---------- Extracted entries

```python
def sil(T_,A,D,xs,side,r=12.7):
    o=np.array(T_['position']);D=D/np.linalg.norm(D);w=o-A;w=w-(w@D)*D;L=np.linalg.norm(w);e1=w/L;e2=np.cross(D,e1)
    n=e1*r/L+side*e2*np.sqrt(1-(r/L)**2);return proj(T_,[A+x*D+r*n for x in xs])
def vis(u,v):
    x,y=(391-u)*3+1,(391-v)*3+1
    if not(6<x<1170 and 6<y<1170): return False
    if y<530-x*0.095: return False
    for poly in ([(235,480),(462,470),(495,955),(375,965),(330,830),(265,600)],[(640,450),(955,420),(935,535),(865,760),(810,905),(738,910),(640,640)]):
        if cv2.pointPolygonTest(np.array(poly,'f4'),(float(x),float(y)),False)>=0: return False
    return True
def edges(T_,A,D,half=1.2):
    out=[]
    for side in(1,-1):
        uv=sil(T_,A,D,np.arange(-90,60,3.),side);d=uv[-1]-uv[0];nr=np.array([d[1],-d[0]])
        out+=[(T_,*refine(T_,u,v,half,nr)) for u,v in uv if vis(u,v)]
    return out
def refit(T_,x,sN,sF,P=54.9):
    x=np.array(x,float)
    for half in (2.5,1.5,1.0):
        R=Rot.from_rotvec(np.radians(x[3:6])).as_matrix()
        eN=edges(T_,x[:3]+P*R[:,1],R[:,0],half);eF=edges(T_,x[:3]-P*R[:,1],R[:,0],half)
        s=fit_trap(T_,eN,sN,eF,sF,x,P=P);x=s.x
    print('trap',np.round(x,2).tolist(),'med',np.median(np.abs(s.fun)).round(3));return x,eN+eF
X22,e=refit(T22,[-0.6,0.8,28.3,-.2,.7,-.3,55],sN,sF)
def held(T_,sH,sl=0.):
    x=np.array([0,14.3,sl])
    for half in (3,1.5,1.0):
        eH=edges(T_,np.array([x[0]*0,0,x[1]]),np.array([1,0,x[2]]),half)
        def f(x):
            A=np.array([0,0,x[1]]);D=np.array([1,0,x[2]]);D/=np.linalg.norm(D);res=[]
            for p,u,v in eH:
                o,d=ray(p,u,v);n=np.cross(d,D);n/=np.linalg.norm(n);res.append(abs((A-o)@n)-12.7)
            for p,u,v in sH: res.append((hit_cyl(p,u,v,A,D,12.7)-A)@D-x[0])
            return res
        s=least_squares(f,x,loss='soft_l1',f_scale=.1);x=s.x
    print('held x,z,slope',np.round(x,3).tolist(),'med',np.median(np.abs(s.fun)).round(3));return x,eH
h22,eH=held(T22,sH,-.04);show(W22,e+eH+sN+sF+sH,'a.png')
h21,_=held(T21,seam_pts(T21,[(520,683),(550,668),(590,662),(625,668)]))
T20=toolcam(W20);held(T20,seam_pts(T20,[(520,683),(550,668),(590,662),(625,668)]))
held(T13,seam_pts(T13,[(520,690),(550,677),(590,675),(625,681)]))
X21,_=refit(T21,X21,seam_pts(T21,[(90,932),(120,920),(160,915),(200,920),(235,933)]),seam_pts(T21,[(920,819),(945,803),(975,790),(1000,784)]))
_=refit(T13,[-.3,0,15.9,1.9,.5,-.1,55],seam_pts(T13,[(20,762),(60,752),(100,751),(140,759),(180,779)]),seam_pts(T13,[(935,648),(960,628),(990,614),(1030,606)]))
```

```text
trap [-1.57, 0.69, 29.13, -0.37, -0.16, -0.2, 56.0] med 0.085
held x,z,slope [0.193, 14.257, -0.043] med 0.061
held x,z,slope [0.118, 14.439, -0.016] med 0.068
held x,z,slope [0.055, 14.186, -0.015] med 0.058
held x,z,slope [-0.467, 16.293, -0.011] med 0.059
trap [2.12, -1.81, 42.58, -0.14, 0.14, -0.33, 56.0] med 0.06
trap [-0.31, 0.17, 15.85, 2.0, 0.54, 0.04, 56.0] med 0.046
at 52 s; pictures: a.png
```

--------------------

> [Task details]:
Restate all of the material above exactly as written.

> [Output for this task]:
```python
def sil(T_,A,D,xs,side,r=12.7):
    o=np.array(T_['position']);D=D/np.linalg.norm(D);w=o-A;w=w-(w@D)*D;L=np.linalg.norm(w);e1=w/L;e2=np.cross(D,e1)
    n=e1*r/L+side*e2*np.sqrt(1-(r/L)**2);return proj(T_,[A+x*D+r*n for x in xs])
def vis(u,v):
    x,y=(391-u)*3+1,(391-v)*3+1
    if not(6<x<1170 and 6<y<1170): return False
    if y<530-x*0.095: return False
    for poly in ([(235,480),(462,470),(495,955),(375,965),(330,830),(265,600)],[(640,450),(955,420),(935,535),(865,760),(810,905),(738,910),(640,640)]):
        if cv2.pointPolygonTest(np.array(poly,'f4'),(float(x),float(y)),False)>=0: return False
    return True
def edges(T_,A,D,half=1.2):
    out=[]
    for side in(1,-1):
        uv=sil(T_,A,D,np.arange(-90,60,3.),side);d=uv[-1]-uv[0];nr=np.array([d[1],-d[0]])
        out+=[(T_,*refine(T_,u,v,half,nr)) for u,v in uv if vis(u,v)]
    return out
def refit(T_,x,sN,sF,P=54.9):
    x=np.array(x,float)
    for half in (2.5,1.5,1.0):
        R=Rot.from_rotvec(np.radians(x[3:6])).as_matrix()
        eN=edges(T_,x[:3]+P*R[:,1],R[:,0],half);eF=edges(T_,x[:3]-P*R[:,1],R[:,0],half)
        s=fit_trap(T_,eN,sN,eF,sF,x,P=P);x=s.x
    print('trap',np.round(x,2).tolist(),'med',np.median(np.abs(s.fun)).round(3));return x,eN+eF
X22,e=refit(T22,[-0.6,0.8,28.3,-.2,.7,-.3,55],sN,sF)
def held(T_,sH,sl=0.):
    x=np.array([0,14.3,sl])
    for half in (3,1.5,1.0):
        eH=edges(T_,np.array([x[0]*0,0,x[1]]),np.array([1,0,x[2]]),half)
        def f(x):
            A=np.array([0,0,x[1]]);D=np.array([1,0,x[2]]);D/=np.linalg.norm(D);res=[]
            for p,u,v in eH:
                o,d=ray(p,u,v);n=np.cross(d,D);n/=np.linalg.norm(n);res.append(abs((A-o)@n)-12.7)
            for p,u,v in sH: res.append((hit_cyl(p,u,v,A,D,12.7)-A)@D-x[0])
            return res
        s=least_squares(f,x,loss='soft_l1',f_scale=.1);x=s.x
    print('held x,z,slope',np.round(x,3).tolist(),'med',np.median(np.abs(s.fun)).round(3));return x,eH
h22,eH=held(T22,sH,-.04);show(W22,e+eH+sN+sF+sH,'a.png')
h21,_=held(T21,seam_pts(T21,[(520,683),(550,668),(590,662),(625,668)]))
T20=toolcam(W20);held(T20,seam_pts(T20,[(520,683),(550,668),(590,662),(625,668)]))
held(T13,seam_pts(T13,[(520,690),(550,677),(590,675),(625,681)]))
X21,_=refit(T21,X21,seam_pts(T21,[(90,932),(120,920),(160,915),(200,920),(235,933)]),seam_pts(T21,[(920,819),(945,803),(975,790),(1000,784)]))
_=refit(T13,[-.3,0,15.9,1.9,.5,-.1,55],seam_pts(T13,[(20,762),(60,752),(100,751),(140,759),(180,779)]),seam_pts(T13,[(935,648),(960,628),(990,614),(1030,606)]))
```

```text
trap [-1.57, 0.69, 29.13, -0.37, -0.16, -0.2, 56.0] med 0.085
held x,z,slope [0.193, 14.257, -0.043] med 0.061
held x,z,slope [0.118, 14.439, -0.016] med 0.068
held x,z,slope [0.055, 14.186, -0.015] med 0.058
held x,z,slope [-0.467, 16.293, -0.011] med 0.059
trap [2.12, -1.81, 42.58, -0.14, 0.14, -0.33, 56.0] med 0.06
trap [-0.31, 0.17, 15.85, 2.0, 0.54, 0.04, 56.0] med 0.046
at 52 s; pictures: a.png
```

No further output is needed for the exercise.